If you do not have one in your project, create this script and attach it to a permanent GameObject:
using UnityEngine;
using System.Collections.Generic;
using System;
public class MainThreadDispatcher : MonoBehaviour
{
private static readonly Queue<Action> _executionQueue = new Queue<Action>();
public static void Enqueue(Action action)
{
lock (_executionQueue)
{
_executionQueue.Enqueue(action);
}
}
void Update()
{
lock (_executionQueue)
{
while (_executionQueue.Count > 0)
{
_executionQueue.Dequeue().Invoke();
}
}
}
}
Why This Implementation Fixes The Loop
1. State Locking (_currentState)
In the ShowRewardedAd method, we check if (_currentState != AdState.Ready) return;.
This is the primary firewall. Even if your game logic accidentally calls ShowRewardedAd inside the Update() loop 60 times a second, the manager will reject 59 of those calls because the state immediately switches to Showing on the first valid call.
2. Delegate Clearing
In HandleAdClosed, we execute:
_onComplete = null;
_onFailed = null;
This ensures that the callback passed in for this specific ad can never be triggered twice. It decouples the ad logic from the game logic immediately after execution.
3. Thread Synchronization
By wrapping the SDK response in MainThreadDispatcher.Enqueue, we ensure that HandleAdClosed runs during the Unity Update cycle. This guarantees that frame-dependent logic (like unpausing the game or resuming audio) happens in the correct order, preventing race conditions where the game resumes before the ad overlay is fully destroyed.
Usage in Gameplay Code
Here is how you call this manager from your gameplay script without risking a loop. Note how we handle the pause state.
public void OnGameOver()
{
// Pause the game immediately
Time.timeScale = 0;
AdManager.Instance.ShowRewardedAd(
onComplete: () =>
{
// This runs strictly ONCE
Debug.Log("User earned a reward!");
RevivePlayer();
},
onFailed: () =>
{
// Handle failure (e.g., return to menu)
Debug.Log("Ad failed or skipped.");
ReturnToMenu();
}
);
}
private void RevivePlayer()
{
Time.timeScale = 1; // Unpause
// Reset player health, animations, etc.
}
Common Pitfalls and Edge Cases
The "Application Pause" Trap
Mobile games often pause when the ad overlay takes focus (application loses focus). Unity's OnApplicationPause(bool pause) is called automatically.

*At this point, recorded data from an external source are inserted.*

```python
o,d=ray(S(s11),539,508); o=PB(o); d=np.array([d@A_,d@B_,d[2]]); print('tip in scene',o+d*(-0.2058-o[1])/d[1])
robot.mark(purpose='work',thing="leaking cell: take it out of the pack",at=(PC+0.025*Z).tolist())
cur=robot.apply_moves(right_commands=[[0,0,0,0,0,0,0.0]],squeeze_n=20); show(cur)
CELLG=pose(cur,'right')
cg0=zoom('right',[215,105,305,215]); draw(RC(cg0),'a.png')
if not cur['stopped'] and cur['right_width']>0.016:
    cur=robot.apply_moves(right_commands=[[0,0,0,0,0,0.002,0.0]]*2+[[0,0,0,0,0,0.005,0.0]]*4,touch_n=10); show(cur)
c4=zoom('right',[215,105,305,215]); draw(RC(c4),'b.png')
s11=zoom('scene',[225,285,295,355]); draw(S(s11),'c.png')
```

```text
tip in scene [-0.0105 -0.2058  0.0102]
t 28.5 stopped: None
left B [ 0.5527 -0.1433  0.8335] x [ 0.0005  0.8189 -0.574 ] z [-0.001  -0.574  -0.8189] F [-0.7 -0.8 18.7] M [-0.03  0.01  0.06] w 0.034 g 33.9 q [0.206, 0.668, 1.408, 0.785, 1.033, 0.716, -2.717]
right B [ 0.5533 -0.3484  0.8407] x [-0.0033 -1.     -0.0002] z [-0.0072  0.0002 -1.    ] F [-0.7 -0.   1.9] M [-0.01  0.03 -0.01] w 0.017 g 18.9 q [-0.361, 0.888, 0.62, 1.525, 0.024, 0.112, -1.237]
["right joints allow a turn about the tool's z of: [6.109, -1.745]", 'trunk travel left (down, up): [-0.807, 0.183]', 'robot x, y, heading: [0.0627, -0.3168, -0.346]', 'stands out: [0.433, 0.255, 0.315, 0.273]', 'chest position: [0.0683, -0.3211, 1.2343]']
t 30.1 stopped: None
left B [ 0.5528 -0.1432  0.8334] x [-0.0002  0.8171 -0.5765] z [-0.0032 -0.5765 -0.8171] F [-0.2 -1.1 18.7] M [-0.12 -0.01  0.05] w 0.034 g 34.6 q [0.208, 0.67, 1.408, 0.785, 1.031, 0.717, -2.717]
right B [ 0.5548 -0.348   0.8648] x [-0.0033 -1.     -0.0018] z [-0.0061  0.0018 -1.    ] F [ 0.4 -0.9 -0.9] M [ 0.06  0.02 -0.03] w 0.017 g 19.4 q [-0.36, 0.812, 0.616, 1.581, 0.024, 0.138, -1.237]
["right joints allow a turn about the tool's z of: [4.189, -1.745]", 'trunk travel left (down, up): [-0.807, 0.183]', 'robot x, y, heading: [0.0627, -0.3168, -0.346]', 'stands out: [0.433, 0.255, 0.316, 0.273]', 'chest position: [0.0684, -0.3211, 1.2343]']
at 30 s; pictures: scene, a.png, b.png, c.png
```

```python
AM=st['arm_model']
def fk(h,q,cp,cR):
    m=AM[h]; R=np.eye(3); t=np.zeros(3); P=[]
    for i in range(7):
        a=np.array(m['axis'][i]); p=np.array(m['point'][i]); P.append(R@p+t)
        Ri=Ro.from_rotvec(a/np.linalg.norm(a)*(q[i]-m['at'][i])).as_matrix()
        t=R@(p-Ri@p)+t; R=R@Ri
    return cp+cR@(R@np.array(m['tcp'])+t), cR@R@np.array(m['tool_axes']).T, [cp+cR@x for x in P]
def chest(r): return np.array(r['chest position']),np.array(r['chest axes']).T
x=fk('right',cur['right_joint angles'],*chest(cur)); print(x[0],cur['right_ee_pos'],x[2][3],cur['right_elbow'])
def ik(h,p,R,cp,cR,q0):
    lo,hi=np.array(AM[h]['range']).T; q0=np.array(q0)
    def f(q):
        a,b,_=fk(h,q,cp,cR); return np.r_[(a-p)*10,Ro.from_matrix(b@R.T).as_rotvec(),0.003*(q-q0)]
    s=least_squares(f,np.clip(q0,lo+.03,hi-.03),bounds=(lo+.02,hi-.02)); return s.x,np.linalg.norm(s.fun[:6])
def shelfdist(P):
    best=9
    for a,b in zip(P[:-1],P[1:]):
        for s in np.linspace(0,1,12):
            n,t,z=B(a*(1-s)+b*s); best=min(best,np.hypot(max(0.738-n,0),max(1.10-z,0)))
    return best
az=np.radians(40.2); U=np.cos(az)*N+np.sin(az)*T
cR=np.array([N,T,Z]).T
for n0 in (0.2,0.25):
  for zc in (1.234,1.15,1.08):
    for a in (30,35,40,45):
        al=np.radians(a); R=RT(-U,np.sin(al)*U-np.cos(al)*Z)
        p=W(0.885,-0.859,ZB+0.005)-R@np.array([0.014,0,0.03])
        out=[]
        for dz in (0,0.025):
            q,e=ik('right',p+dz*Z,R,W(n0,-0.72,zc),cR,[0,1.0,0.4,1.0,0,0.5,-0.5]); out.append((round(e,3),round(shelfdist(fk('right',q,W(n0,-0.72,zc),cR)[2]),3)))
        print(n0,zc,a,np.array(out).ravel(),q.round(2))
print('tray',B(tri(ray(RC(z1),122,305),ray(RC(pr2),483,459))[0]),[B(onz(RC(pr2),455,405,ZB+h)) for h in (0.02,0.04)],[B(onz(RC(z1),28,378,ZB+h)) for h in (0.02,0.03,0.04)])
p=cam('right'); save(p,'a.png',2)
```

If you have logic in OnApplicationPause that forces the game to pause, ensure it differentiates between "User minimized the app" and "Ad SDK took focus." The Ad SDK usually handles the visual overlay; if you manually force Time.timeScale = 0 during an ad, ensure your ad callback explicitly sets Time.timeScale = 1.
Network Dropouts
If the internet cuts out while AdState.Loading, the SDK might hang. Ensure you implement the OnUnityAdsFailedToLoad interface (as shown above) to reset _currentState = AdState.Ready. Without this reset, your Ad Manager will stay stuck in Loading forever, blocking all future ads.
Conclusion
Preventing infinite ad loops requires treating your Ad System as a strict state machine rather than a collection of fire-and-forget method calls. By guarding your show calls with state checks, marshalling callbacks to the main thread, and aggressively cleaning up delegates, you ensure your revenue stream doesn't become a retention killer.